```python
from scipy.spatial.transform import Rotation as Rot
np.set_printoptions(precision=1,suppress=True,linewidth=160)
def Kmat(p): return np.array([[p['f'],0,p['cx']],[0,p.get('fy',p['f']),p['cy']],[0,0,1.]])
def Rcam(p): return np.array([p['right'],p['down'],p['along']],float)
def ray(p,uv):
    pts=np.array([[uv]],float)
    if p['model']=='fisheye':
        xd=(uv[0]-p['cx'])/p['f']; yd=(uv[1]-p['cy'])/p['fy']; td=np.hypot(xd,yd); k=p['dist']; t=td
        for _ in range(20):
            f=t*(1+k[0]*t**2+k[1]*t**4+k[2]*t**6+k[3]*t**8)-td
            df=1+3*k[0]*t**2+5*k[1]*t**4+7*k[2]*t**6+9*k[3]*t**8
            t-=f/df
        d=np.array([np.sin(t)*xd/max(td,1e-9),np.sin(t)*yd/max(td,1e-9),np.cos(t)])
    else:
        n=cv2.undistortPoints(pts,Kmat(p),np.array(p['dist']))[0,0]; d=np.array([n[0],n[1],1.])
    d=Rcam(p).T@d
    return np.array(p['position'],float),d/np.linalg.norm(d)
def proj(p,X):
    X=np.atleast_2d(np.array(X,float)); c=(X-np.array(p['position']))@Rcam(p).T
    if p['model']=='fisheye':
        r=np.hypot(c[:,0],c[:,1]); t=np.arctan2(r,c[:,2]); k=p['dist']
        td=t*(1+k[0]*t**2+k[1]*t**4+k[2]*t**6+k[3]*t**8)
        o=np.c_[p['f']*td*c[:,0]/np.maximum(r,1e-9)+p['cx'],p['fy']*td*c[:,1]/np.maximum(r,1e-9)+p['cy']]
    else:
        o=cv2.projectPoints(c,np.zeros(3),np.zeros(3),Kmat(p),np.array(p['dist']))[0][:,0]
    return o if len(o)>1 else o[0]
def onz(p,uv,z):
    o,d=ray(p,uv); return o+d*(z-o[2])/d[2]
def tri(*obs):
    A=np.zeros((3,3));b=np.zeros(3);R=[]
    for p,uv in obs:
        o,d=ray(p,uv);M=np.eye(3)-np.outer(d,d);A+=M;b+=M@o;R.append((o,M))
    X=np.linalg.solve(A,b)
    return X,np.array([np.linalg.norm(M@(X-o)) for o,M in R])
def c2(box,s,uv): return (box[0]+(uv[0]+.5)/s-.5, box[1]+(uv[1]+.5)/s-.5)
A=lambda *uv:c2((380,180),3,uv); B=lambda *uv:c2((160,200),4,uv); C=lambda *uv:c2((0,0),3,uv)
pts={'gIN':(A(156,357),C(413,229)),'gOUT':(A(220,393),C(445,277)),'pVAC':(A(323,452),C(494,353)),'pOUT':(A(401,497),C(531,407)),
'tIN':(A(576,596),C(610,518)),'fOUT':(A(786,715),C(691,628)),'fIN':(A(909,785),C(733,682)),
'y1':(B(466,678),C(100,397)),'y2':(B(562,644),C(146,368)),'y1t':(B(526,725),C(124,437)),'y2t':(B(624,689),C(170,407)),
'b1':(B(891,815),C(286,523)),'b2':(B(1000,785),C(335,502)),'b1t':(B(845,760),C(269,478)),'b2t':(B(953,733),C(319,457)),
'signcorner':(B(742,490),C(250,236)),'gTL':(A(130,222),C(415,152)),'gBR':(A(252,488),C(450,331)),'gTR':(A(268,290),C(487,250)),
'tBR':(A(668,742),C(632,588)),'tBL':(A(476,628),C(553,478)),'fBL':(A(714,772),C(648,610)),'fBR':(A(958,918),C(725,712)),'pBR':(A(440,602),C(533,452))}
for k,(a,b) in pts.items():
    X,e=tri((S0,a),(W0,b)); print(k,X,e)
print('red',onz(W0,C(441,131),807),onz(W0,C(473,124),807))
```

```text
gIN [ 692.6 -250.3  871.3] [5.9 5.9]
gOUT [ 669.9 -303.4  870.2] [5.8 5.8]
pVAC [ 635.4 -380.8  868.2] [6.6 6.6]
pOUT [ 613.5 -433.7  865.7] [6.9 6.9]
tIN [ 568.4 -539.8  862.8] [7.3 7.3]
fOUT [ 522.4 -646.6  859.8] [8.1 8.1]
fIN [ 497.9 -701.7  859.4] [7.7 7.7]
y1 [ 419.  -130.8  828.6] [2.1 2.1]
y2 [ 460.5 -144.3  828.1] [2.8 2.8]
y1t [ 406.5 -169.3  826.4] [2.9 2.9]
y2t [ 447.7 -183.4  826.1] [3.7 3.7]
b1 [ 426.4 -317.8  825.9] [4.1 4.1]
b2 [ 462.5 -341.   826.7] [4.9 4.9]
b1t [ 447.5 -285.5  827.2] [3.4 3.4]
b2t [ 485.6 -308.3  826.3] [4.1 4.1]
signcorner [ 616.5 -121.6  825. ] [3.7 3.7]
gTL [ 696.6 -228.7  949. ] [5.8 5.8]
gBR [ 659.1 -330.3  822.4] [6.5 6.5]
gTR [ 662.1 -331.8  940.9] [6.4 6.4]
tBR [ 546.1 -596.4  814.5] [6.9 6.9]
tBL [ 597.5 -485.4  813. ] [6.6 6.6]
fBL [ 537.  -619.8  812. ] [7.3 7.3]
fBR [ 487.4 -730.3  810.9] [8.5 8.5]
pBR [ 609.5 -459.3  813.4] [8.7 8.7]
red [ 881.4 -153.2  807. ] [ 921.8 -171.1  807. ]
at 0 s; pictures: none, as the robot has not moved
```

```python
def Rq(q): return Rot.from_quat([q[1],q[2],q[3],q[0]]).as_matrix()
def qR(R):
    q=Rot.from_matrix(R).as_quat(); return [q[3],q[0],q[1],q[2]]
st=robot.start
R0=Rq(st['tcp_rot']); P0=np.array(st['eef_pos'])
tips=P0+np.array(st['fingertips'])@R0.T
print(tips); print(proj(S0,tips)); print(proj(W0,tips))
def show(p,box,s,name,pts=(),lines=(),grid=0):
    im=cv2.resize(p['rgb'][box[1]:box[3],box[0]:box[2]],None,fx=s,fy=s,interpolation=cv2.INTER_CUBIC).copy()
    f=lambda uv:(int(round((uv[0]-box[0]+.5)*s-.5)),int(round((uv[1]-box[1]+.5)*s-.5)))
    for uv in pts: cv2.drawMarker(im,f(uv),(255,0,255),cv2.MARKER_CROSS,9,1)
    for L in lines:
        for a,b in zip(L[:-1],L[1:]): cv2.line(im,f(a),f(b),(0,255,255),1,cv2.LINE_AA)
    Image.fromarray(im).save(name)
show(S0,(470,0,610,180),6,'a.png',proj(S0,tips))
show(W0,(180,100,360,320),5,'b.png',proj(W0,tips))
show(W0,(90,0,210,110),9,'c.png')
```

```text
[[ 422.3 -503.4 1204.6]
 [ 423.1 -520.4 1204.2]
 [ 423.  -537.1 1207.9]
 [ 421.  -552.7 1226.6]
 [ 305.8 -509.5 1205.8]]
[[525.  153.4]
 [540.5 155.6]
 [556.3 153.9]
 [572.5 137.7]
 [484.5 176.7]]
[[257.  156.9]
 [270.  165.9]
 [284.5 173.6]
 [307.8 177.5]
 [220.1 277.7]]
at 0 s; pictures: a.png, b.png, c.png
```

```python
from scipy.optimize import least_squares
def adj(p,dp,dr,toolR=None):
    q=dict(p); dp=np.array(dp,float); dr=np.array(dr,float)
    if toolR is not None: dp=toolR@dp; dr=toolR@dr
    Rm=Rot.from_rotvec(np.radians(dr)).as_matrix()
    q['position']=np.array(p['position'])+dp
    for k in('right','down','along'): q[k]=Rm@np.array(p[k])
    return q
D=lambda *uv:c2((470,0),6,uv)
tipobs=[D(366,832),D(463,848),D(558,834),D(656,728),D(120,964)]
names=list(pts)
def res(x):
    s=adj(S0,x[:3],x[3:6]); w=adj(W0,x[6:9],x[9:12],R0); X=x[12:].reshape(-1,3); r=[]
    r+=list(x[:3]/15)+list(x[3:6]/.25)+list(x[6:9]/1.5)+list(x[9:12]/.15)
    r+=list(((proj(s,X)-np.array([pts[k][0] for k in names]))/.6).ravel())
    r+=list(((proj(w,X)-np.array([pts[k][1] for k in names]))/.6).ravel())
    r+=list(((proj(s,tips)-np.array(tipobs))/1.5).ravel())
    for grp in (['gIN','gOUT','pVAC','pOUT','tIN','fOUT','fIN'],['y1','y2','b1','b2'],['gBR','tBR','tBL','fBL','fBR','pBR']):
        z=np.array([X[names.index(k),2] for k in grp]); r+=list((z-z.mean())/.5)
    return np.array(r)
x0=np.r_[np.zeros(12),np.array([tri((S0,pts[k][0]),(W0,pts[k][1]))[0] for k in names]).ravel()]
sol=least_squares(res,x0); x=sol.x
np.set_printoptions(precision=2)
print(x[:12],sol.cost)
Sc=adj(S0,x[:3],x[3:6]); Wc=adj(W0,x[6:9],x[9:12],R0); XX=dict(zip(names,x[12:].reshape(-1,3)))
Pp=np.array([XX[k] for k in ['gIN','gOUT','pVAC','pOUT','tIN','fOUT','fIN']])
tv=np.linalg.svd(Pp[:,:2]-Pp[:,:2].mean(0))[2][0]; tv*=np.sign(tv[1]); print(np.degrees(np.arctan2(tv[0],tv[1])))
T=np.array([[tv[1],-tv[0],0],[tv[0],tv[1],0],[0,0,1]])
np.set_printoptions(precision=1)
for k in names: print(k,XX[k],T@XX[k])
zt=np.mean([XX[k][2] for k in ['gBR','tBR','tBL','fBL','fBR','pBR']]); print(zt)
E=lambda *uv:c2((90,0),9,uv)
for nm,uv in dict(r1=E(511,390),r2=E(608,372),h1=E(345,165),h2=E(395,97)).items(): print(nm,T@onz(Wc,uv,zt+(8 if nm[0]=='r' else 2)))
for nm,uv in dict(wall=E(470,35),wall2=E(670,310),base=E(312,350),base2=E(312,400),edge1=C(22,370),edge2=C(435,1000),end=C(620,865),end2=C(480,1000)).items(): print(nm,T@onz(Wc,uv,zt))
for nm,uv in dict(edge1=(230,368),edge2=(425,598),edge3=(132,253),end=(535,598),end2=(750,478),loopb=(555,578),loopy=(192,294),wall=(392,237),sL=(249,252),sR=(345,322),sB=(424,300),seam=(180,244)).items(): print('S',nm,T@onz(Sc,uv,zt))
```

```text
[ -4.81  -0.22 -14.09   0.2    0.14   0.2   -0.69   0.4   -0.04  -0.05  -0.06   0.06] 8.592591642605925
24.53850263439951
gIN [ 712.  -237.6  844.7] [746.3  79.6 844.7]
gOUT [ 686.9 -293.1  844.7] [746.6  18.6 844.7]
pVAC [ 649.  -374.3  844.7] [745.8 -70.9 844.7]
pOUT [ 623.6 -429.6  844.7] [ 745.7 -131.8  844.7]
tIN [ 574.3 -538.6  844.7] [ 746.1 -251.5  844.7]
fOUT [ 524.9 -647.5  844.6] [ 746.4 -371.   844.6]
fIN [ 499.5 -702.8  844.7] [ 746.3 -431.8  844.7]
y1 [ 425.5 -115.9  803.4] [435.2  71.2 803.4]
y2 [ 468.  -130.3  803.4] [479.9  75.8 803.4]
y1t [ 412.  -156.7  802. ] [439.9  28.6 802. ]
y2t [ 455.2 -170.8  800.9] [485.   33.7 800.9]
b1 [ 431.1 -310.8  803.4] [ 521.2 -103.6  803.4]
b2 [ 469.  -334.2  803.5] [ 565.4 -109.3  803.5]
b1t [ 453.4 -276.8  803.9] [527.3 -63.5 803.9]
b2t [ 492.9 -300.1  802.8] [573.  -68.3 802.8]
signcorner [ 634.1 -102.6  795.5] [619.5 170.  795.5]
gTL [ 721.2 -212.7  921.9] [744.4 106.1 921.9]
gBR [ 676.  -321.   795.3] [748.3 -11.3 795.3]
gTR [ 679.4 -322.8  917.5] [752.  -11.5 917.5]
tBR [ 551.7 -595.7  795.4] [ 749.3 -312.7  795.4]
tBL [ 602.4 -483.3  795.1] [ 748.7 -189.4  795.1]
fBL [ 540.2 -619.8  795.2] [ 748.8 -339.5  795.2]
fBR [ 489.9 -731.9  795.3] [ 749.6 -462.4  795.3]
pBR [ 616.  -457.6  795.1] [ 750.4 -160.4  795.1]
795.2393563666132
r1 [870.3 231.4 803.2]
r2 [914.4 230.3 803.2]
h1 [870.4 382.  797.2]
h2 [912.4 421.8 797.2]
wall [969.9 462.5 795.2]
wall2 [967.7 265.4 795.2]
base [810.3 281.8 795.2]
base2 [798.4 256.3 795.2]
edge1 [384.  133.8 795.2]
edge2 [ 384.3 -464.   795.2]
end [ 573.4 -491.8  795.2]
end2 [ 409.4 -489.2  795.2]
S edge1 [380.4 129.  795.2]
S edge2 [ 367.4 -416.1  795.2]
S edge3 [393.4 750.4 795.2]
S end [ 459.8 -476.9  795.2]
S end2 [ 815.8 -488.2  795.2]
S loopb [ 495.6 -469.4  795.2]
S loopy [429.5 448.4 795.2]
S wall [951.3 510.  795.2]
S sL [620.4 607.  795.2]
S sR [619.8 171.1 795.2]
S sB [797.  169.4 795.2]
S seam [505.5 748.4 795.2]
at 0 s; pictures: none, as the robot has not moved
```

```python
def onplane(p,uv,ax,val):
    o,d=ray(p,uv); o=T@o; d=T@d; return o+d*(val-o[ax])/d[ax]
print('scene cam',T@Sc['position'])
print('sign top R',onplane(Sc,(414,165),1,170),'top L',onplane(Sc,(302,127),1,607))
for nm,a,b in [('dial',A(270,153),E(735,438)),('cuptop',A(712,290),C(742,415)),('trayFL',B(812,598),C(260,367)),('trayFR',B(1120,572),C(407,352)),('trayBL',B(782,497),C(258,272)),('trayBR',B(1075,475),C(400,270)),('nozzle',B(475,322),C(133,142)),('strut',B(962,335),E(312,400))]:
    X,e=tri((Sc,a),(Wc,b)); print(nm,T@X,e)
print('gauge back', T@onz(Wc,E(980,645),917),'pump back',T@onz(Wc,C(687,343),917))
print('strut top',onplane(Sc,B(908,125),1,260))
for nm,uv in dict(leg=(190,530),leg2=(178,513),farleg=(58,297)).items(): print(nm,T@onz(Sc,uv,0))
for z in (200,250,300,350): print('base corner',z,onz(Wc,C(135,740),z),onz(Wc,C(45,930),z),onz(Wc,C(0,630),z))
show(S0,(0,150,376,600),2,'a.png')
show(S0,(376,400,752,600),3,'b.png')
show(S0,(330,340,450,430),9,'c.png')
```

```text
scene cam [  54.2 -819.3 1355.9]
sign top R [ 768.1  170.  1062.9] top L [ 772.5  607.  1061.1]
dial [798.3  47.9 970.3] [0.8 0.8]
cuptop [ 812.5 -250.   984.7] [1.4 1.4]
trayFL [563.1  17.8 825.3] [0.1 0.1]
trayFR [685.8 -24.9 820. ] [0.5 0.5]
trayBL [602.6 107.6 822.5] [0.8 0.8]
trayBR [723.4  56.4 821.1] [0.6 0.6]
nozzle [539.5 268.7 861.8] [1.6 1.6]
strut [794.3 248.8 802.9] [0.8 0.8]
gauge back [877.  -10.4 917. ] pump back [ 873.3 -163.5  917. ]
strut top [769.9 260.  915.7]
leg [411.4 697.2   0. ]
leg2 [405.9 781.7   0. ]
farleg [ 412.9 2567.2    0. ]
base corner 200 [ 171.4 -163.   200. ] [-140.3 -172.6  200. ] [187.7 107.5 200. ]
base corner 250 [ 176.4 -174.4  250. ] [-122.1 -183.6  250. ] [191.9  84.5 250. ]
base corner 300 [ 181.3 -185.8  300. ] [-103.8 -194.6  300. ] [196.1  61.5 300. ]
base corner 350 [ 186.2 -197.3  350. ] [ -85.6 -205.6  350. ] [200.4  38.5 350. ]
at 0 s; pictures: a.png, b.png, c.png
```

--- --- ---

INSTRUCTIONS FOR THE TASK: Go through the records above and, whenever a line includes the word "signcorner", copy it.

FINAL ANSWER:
'signcorner':(B(742,490),C(250,236)),'gTL':(A(130,222),C(415,152)),'gBR':(A(252,488),C(450,331)),'gTR':(A(268,290),C(487,250)),
signcorner [ 616.5 -121.6  825. ] [3.7 3.7]
signcorner [ 634.1 -102.6  795.5] [619.5 170.  795.5]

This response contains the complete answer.